Par un communiqué, Spotify annonce de son côté des changements à partir de 12h01 sur la plateforme. « Le 2 juin est le Black Out Tuesday, une journée de déconnexion collective du travail destinée à aider les gens à réfléchir et à se rassembler pour soutenir la communauté noire. En ce jour – et tous les jours – Spotify soutiendra nos employés, amis, partenaires, artistes et créateurs dans la lutte contre le racisme, l’injustice et l’iniquité ». Le géant de la musique affichera des logos noirs sur plusieurs playlists (notamment des playlists urbaines et R&B) et sur la couverture de podcasts. Une pause est prise dans la publication des médias sociaux. La plateforme annonce sur son blog officiel que « certaines listes de lecture et podcasts participants incluront un morceau de silence de 8 minutes et 46 secondes en guise de reconnaissance solennelle pour la durée de la suffocation de George Floyd ». La plateforme souhaite également soutenir des créateurs noirs en mettant davantage en avant les artistes et podcasteurs noirs.
De nombreux médias et journaux web se joignent eux aussi au mouvement.

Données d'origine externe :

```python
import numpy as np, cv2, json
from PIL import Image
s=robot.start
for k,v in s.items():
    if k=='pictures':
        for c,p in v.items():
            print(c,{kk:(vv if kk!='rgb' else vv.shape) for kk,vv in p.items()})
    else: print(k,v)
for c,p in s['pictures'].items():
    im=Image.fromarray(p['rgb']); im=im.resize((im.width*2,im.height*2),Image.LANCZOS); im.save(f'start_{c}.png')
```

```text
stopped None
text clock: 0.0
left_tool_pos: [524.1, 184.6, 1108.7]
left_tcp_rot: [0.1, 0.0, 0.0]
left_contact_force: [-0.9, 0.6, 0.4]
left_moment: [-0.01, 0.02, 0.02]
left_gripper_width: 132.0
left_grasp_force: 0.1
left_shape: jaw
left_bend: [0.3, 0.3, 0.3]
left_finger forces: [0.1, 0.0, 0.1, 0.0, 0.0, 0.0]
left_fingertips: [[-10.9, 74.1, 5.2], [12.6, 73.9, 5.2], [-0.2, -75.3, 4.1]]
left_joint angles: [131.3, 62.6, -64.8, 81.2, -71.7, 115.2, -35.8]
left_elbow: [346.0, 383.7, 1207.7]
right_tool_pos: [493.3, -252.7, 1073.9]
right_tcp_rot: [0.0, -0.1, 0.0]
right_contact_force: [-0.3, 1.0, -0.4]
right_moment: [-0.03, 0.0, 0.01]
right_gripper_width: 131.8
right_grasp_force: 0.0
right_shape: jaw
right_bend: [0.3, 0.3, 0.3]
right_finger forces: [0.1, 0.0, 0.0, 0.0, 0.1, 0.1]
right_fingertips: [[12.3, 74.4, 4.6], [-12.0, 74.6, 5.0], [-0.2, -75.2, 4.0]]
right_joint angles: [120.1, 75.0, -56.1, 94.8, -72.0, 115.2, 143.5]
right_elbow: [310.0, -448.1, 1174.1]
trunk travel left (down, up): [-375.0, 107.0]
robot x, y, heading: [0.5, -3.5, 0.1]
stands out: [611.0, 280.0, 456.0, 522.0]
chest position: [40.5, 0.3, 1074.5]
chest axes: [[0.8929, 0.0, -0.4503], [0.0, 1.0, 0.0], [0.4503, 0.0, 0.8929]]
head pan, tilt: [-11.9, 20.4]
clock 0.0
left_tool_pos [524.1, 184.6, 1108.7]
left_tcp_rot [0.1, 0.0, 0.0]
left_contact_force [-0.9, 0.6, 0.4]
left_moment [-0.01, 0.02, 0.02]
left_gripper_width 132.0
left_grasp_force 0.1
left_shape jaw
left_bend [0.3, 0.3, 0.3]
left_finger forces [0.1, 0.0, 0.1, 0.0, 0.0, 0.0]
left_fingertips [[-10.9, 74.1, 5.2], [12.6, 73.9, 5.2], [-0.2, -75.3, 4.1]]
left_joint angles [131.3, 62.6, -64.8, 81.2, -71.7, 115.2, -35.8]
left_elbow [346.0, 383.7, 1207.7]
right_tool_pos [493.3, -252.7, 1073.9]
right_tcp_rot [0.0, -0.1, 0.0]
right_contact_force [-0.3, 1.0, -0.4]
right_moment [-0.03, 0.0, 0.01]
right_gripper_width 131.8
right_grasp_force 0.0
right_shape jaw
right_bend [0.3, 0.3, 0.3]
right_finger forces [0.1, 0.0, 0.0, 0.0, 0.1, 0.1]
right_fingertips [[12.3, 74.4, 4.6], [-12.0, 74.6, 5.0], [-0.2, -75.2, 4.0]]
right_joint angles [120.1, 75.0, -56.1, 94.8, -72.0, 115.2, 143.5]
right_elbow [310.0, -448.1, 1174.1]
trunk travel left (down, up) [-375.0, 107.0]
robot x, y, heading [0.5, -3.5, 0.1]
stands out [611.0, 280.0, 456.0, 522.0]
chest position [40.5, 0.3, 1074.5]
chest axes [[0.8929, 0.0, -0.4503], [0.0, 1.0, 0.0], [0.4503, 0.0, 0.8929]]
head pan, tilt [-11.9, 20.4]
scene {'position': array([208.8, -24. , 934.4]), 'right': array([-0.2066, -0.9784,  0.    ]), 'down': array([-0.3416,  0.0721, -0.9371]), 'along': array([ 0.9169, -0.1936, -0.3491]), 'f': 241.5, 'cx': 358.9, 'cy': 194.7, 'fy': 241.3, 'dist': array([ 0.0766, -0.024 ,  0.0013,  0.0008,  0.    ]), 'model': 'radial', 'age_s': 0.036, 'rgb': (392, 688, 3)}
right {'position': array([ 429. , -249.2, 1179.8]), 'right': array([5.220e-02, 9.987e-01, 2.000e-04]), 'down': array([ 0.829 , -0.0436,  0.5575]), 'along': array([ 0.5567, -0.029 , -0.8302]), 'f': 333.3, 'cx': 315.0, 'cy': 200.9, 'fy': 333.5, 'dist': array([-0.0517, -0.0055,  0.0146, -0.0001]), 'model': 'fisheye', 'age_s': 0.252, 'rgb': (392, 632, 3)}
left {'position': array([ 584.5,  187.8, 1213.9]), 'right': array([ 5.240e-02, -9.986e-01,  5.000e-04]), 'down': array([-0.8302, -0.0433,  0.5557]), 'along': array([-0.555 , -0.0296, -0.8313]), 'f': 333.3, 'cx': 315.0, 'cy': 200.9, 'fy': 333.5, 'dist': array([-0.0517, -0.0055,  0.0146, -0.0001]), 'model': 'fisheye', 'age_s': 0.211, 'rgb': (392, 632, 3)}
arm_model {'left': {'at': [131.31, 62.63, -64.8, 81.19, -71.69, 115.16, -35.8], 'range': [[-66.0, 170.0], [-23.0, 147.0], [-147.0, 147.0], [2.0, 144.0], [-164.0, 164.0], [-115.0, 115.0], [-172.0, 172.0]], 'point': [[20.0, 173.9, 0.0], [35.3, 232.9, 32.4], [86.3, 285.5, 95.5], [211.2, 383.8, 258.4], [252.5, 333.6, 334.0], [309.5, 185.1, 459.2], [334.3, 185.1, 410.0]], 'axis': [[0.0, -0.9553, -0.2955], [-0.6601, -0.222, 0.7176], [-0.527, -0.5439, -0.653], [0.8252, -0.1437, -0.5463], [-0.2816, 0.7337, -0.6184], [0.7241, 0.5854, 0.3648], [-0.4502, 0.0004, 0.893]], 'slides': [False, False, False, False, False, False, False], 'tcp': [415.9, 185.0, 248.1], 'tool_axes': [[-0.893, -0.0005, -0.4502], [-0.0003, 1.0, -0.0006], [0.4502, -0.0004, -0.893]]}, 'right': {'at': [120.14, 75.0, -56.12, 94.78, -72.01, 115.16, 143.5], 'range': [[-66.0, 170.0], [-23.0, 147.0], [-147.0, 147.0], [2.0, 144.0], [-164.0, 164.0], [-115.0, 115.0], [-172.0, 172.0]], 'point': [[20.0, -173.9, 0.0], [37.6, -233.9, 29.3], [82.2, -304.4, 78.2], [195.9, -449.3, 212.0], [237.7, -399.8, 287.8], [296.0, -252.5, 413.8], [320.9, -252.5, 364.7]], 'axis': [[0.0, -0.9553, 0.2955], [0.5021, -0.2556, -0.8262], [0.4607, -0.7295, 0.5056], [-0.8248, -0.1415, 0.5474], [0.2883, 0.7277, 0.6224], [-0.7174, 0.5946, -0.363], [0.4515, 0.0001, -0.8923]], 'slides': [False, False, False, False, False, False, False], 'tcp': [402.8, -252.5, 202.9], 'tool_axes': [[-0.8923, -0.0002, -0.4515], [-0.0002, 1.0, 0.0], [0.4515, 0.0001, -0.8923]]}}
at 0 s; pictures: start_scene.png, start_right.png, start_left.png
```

En soutien à la communauté noire du monde entier, le magazine britannique Crack annonce que la rédaction ne publiera pas de contenu aujourd’hui, et mettra à disposition des ressources informatives et éducatives ainsi que des liens pour signer des pétitions ou pour effectuer des dons à des fonds ou à des organisations de lutte contre le racisme aux États-Unis ou au Royaume-Uni. La webradio Rinse France arrête elle de diffuser pendant 24h pour le Black Out Tuesday. La radio appelle à l’« action urgente pour provoquer la responsabilisation et le changement ». De nombreux autres médias comme DJ Mag, The Vinyl Factory, Resident Advisor ou Digital Music News souhaitent faire du Black Out Tuesday « une journée pour se déconnecter du travail et se reconnecter à notre communauté ».
Ces initiatives sont aussi soutenues par plusieurs artistes dont Laurent Garnier, Rone, Arnaud Rebotini, ou encore Partiboi69 qui publient une photo noire sur leurs réseaux sociaux. Enrico Sanguliano à quant à lui déclaré : « la techno a toujours représenté une résistance musicale libre et antiraciste. […] Demain, je me retirerai des médias sociaux par solidarité avec la communauté noire ».
Par solidarité, la rédaction de Trax a choisi de seulement publier, ce mardi 2 juin, certains articles d’information en lien avec les événements actuels.